The sheer dexterity of Sean Baker’s Anora, Palme d’Or winner and surefire Best Picture contender, is unlike anything the awards circuit has had to contend with since Bong Joon Ho’s Parasite – as raunchy as it is soft to the touch, as vulgar as it is silently devastating, this total knockout is equal parts Uncut Gems and classic Hollywood melodrama; yet another unforgettable film from the best working director in the industry today.
Anora follows its titular character of the same name (Mikey Madison) – a sex worker who marries Ivan (Mark Eydelshteyn), the billionaire son of a Russian oligarch, after spending the week as his girlfriend-for-hire.
Baker, often referred to as the working-class filmmaker, continues his decades-long obsession with sex work – from the transgender LA street-scorts in iPhone-shot Tangerine to Simon Rex’s disillusioned pornstar in Red Rocket – and this latest outing is as explicit and as uncompromising as we’ve come to expect from the Jersey-born director, and then some. Never before has he been so deft or seamless with his camera; a creative of such remarkable bravura that he inexplicably makes art seem simple.
Palme d’Or winner Sean Baker has a nice ring to it. pic.twitter.com/M4CcmwvR7d
— Anora (@AnoraFilm) May 25, 2024
It opens to an EDM remix of Take That’s Greatest Day; an endless row of nude, contorting strippers unravelling across the screen.
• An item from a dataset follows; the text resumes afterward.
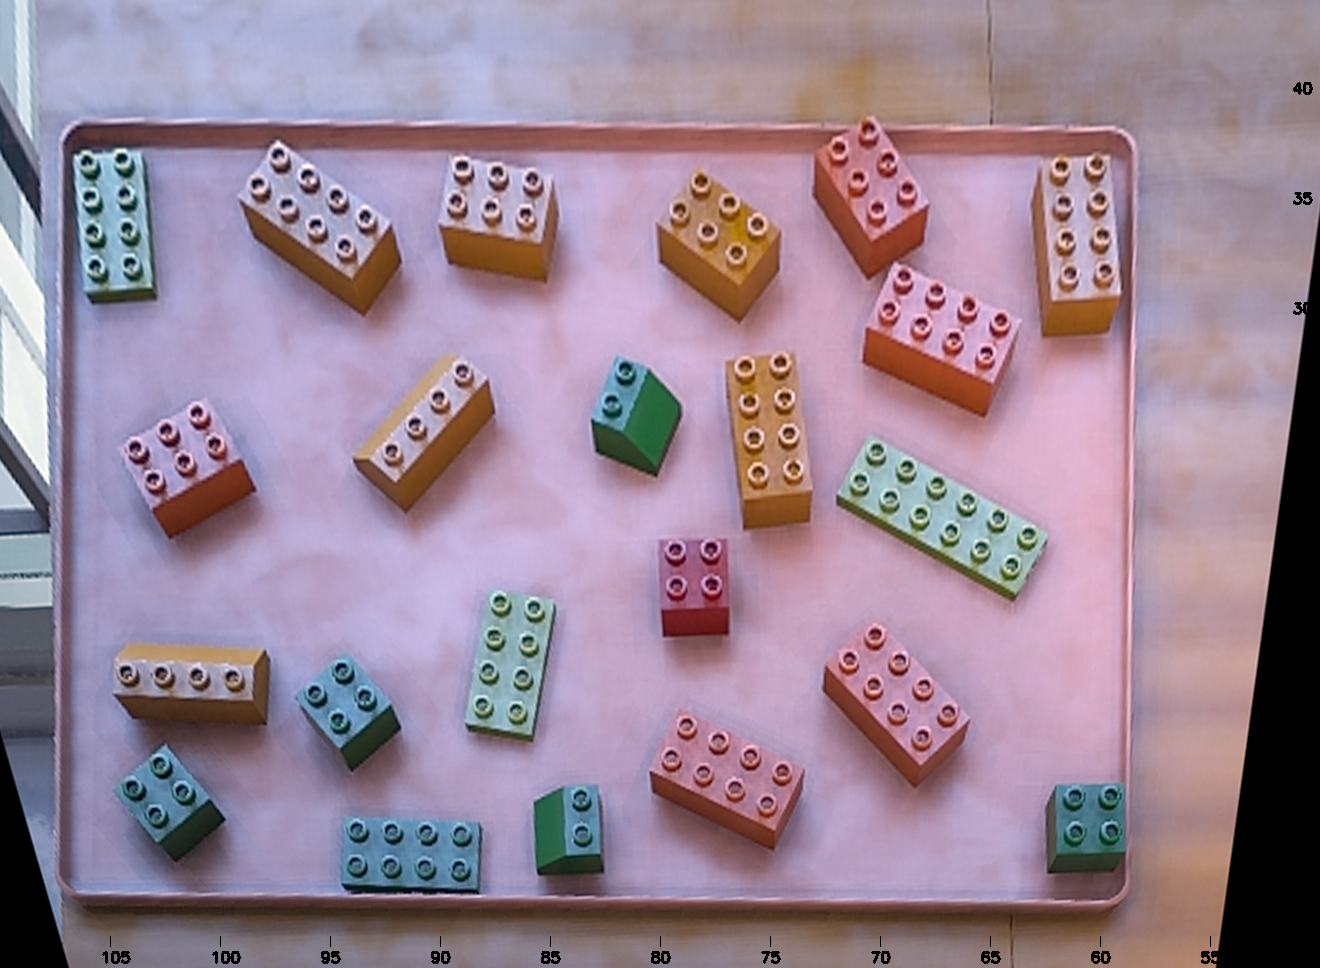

At the end is Anora herself, sweaty but smiling – braced to stalk any suitor that catches her eye in the dingy interior of this Brooklyn club. After being asked to provide Ivan with comfort due to her knowledge of Russian, their arrangement morphs into an escorting service outside of club hours.
The tragedy of Baker’s film, and the cruel irony of this soundtrack, is that Anora’s ‘Greatest Day’ is the brief taste of a life she’s never dared, or had the luxury of being able, to dream about – as fleeting as the smoke that perforates the room when her and Ivan exchange joints and e-cigarettes. In a career-defining turn from Madison, the actress’s body becomes a canvas for expression, from frenetic twerk performances over Russian hip-hop to racy sex acts with Ivan.
Anora plays the role of a lifetime, sinking into the Russian’s extravagant lifestyle like an obese man into a waterbed. She isn’t just performing for Ivan out of financial necessity, but survival, clinging to the temporality of their situation with a passion that seeps into and becomes inseparable from the mask she wears as an escort. And if Emma Stone’s 2023 Oscar win showed us anything, in a film chock-full of similarly explicit material, it’s that Madison stands a serious chance to also overcome the Academy’s age-old bias against horror and sex-focused cinema.
This is less about romance than it is about struggle; Anora is a thinly-veiled melodrama occupied with class dichotomy, hiding behind the initial facade of an NC-17 sex-fest. Like all of Baker’s filmography, Anora is about how far we’ll go to take what’s ours. The question, like always, remains the same: but what will this take from us?